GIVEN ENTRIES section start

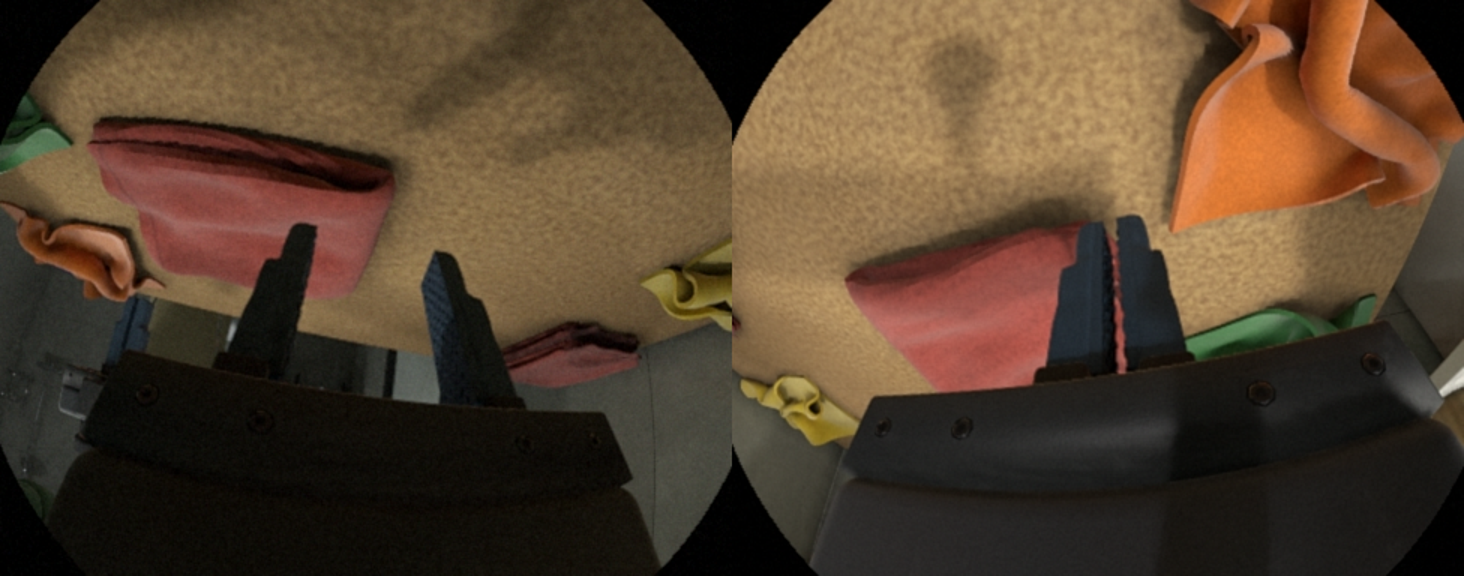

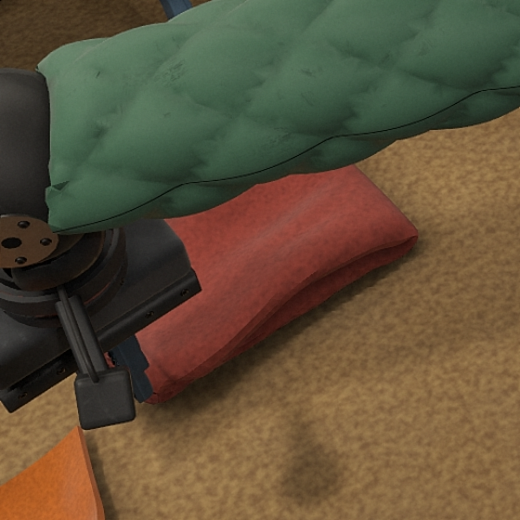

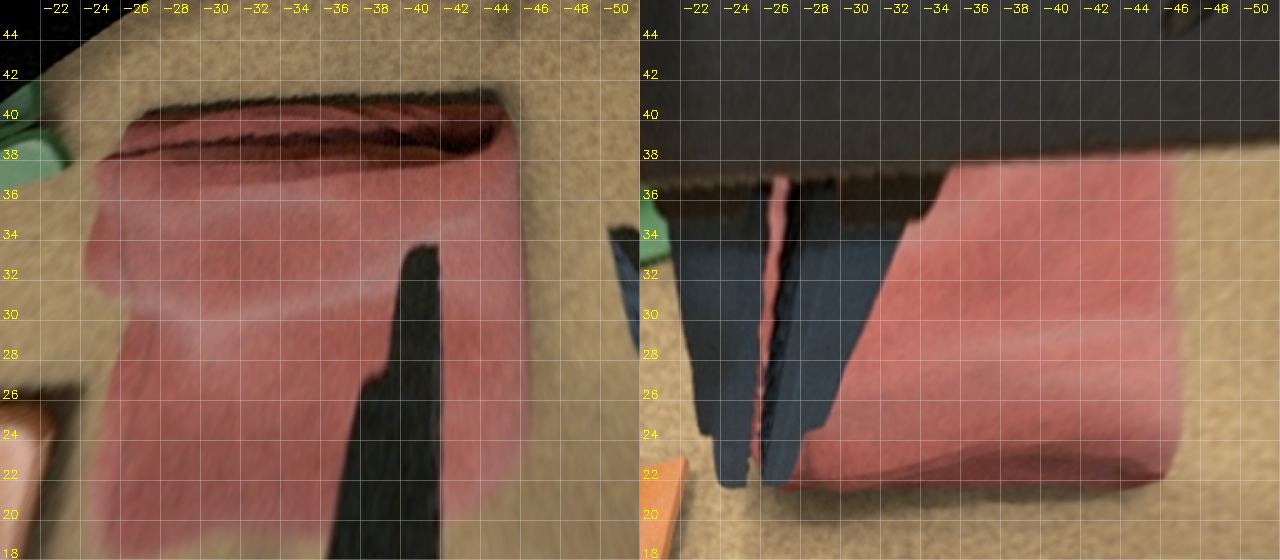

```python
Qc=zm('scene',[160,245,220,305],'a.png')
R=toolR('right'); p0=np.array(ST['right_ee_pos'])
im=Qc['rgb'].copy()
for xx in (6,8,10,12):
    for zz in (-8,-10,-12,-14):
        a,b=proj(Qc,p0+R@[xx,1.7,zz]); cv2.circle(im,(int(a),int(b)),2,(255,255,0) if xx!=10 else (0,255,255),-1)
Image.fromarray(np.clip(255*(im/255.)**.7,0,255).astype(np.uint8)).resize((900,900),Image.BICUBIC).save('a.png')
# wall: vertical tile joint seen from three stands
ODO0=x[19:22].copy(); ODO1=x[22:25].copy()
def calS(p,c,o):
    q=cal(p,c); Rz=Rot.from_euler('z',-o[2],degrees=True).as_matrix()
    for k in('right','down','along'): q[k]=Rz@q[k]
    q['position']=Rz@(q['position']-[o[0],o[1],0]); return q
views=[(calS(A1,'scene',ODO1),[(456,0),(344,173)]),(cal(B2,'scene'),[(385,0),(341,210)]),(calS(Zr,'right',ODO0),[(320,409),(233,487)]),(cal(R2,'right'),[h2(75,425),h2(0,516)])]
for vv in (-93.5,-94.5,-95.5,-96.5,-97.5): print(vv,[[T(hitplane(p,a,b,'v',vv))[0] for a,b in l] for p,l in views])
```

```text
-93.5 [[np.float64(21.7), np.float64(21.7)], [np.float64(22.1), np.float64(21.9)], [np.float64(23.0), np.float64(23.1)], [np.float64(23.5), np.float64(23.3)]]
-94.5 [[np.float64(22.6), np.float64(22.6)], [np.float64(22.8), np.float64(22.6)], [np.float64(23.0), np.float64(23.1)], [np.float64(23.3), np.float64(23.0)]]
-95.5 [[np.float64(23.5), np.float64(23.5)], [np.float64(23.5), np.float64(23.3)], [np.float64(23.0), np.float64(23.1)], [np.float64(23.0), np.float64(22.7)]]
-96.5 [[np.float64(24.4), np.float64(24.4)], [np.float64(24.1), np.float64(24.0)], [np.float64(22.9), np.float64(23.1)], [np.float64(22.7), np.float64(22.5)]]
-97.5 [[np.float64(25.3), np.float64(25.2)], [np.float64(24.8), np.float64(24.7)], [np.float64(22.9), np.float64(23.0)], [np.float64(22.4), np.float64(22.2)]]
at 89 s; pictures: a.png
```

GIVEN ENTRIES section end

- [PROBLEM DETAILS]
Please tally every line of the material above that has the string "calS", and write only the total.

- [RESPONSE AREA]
2